Victory Vitamin – December 2022

Victory Vitamin – December 2022


I am elated to bring you 2022’s last edition of Victory Vitamin with a powerful message. Every year leaves behind memories, brings new people into our lives and adds a new dimension to our experiences in this world. While the world gives a lot to us, how about making the next year memorable by giving something back?

I am not making a social pitch asking you to donate money to the underprivileged. How about giving a little time to make others feel a little more important? That’s the underlying theme of most of the things I talk about in this edition. Here you’ll find loads of practical tips and advice to do so, all spiced with a dash of humour of course.

With that, I wish you a happy end of 2022, and a great start to 2023!

Best wishes,

What’s going on?

1. TEDx dreams

Delivering a TED Talk was on my bucket list in 2022. But I didn’t make it. So why am I telling you about it?

You mostly only hear about people’s successes, but seldom hear about how they got there. That’s why we think everyone around us is leading picture perfect lives. Well, it is my intention to share a bit of my journey too, along with the results and successes.

Remember how I talked about ‘Doubling down on your goals’ in one of the sections in the last edition of Victory Vitamin? I took my own advice, relooked at this goal, and put it under Option A (Goals you can get the ball rolling on now). It helped. Two months ago, I signed up for coaching with Samuel Eddy, a TEDx speaker and podcaster.  He laid out a 7-step process designed to take me to the stage. I am happy to share that I am now in stage 2. Stay tuned to see how it goes!


2. Creating gold stars with Gold Heart

You may have watched Arattai With Achievers, my segment on YouTube where I interview child achievers to offer inspiration for kids. I enjoy every moment of talking to these achievers – but I have also been thinking about what I can do to create more achievers myself.

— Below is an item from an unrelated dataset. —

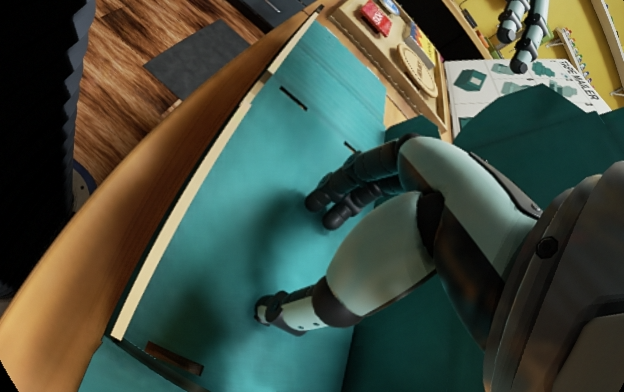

That’s when I came across a post from Gold Heart Foundation. They invite volunteers to help empower underprivileged children, by enabling them to build real-world skills like public speaking. It was a 30 day challenge, so I signed up. I listen to a 5-minute audio clip posted by children every day, and share feedback with them – not just on where to improve but how. Making a non-commercial use of my public speaking skills gives me immense satisfaction.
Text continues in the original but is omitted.